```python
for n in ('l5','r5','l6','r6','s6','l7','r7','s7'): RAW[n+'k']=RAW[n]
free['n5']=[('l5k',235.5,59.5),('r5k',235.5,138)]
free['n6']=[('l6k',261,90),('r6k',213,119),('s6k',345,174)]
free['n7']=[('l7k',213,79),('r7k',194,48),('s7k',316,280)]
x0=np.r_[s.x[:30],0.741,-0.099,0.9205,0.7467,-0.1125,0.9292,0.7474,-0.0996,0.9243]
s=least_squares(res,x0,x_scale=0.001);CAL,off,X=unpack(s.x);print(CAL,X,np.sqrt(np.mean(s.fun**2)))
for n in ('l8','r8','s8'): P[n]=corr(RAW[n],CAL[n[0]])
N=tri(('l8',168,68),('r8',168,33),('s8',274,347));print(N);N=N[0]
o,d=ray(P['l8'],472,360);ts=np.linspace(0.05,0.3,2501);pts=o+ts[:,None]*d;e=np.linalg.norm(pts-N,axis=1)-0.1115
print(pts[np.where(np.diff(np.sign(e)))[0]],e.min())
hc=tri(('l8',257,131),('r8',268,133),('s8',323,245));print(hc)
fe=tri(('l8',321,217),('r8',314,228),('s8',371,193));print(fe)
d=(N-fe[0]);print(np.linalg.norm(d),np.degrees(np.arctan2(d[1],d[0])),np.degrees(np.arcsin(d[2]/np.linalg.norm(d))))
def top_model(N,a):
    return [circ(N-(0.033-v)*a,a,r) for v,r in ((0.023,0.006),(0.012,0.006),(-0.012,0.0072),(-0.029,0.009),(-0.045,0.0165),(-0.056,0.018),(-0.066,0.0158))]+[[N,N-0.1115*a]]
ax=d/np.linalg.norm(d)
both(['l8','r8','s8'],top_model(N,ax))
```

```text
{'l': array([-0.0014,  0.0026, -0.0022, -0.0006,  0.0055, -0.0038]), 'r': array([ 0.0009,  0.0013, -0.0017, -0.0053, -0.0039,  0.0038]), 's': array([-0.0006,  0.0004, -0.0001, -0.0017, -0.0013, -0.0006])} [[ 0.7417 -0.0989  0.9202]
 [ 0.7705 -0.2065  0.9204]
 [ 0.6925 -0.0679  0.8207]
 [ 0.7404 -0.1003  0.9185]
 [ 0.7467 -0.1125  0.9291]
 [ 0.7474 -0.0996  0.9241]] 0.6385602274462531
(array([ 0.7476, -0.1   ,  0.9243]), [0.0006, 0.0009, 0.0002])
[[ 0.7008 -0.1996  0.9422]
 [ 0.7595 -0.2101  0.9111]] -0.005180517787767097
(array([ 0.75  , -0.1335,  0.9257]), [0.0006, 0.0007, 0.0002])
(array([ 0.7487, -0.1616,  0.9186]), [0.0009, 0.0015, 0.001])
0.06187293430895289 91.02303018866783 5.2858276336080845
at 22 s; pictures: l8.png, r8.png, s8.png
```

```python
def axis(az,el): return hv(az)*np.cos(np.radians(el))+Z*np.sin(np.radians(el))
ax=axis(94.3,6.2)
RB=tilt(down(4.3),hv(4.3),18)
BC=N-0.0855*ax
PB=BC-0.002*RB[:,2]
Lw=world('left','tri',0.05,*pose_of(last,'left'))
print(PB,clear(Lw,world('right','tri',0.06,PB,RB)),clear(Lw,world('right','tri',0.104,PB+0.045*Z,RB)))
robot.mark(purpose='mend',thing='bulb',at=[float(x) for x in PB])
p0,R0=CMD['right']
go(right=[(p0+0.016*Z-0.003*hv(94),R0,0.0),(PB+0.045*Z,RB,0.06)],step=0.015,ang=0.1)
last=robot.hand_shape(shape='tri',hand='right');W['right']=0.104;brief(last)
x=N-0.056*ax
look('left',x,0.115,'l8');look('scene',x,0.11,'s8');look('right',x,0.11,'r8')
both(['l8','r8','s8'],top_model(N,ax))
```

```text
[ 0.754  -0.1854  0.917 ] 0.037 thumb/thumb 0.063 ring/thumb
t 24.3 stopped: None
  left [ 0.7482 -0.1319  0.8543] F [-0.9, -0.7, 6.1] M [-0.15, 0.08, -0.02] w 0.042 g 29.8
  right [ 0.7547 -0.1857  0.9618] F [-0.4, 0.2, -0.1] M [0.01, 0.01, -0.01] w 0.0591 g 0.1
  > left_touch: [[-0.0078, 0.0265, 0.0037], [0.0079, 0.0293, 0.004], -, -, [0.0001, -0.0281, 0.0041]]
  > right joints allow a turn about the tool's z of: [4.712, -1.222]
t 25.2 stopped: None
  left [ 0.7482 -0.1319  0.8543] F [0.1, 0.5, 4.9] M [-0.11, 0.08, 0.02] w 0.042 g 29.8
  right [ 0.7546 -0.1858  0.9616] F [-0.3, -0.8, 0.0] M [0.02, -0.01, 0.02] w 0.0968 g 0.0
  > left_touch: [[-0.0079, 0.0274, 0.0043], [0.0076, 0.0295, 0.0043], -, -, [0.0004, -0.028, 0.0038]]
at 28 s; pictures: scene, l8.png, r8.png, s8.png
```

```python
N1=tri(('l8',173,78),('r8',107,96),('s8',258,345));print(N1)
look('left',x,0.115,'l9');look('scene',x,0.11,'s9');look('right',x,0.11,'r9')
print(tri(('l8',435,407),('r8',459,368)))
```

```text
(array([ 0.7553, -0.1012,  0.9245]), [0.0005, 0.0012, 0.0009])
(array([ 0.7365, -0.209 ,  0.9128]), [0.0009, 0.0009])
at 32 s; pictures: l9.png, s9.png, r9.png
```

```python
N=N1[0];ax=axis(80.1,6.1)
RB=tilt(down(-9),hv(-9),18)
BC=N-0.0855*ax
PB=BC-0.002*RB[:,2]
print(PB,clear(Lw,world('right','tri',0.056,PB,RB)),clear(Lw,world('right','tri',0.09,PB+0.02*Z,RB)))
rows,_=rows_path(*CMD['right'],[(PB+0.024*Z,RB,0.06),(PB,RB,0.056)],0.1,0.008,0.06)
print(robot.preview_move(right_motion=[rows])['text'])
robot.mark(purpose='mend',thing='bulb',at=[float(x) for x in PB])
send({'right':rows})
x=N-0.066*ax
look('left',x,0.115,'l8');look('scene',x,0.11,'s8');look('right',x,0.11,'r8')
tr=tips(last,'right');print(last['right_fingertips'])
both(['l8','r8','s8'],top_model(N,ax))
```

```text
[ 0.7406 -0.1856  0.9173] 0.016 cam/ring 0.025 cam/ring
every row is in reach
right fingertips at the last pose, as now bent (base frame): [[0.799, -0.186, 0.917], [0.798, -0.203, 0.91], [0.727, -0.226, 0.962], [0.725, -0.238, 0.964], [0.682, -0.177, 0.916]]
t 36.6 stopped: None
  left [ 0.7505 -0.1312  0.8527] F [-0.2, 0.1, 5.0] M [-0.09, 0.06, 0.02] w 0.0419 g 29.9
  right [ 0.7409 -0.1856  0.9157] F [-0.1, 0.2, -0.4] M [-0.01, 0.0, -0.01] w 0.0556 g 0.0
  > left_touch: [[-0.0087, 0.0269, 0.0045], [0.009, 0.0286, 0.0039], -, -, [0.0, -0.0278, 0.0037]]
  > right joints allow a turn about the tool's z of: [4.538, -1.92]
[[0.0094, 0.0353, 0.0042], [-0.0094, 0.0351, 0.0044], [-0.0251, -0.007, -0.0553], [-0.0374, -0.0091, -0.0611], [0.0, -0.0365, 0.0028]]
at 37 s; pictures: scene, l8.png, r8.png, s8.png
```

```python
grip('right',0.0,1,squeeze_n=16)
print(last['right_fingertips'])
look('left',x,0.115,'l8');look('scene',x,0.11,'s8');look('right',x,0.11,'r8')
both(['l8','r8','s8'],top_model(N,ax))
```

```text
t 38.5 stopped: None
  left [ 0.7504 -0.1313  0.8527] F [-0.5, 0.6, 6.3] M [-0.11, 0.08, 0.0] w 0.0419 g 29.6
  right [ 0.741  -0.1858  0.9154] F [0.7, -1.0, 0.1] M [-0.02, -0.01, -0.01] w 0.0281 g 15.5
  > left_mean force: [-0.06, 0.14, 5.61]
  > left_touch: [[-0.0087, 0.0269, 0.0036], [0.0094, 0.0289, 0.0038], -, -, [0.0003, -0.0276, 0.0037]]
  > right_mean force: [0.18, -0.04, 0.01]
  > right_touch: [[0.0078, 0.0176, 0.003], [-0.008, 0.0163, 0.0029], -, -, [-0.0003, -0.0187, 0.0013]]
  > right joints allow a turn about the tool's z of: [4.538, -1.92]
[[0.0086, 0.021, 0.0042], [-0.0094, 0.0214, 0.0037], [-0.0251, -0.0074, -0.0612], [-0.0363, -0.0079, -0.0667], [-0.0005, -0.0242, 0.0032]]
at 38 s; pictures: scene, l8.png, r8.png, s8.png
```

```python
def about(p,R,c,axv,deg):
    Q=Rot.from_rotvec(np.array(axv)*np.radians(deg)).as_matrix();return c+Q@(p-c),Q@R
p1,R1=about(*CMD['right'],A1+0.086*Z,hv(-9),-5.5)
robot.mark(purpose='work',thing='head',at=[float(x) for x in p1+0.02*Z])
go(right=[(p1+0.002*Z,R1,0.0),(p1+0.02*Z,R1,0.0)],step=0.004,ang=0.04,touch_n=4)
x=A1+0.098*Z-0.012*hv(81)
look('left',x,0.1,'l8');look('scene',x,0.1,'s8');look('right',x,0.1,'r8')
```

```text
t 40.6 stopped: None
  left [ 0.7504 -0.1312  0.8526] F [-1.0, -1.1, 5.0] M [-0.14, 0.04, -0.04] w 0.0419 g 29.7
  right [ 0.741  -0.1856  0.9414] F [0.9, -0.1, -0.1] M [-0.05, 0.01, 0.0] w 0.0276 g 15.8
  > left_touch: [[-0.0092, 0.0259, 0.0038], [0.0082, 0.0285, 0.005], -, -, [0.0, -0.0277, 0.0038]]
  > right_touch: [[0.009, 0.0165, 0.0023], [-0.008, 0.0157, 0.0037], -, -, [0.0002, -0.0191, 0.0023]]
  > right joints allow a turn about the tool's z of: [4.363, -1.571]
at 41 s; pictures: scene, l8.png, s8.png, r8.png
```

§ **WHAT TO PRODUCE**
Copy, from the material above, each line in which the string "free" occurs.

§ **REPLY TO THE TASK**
free['n5']=[('l5k',235.5,59.5),('r5k',235.5,138)]
free['n6']=[('l6k',261,90),('r6k',213,119),('s6k',345,174)]
free['n7']=[('l7k',213,79),('r7k',194,48),('s7k',316,280)]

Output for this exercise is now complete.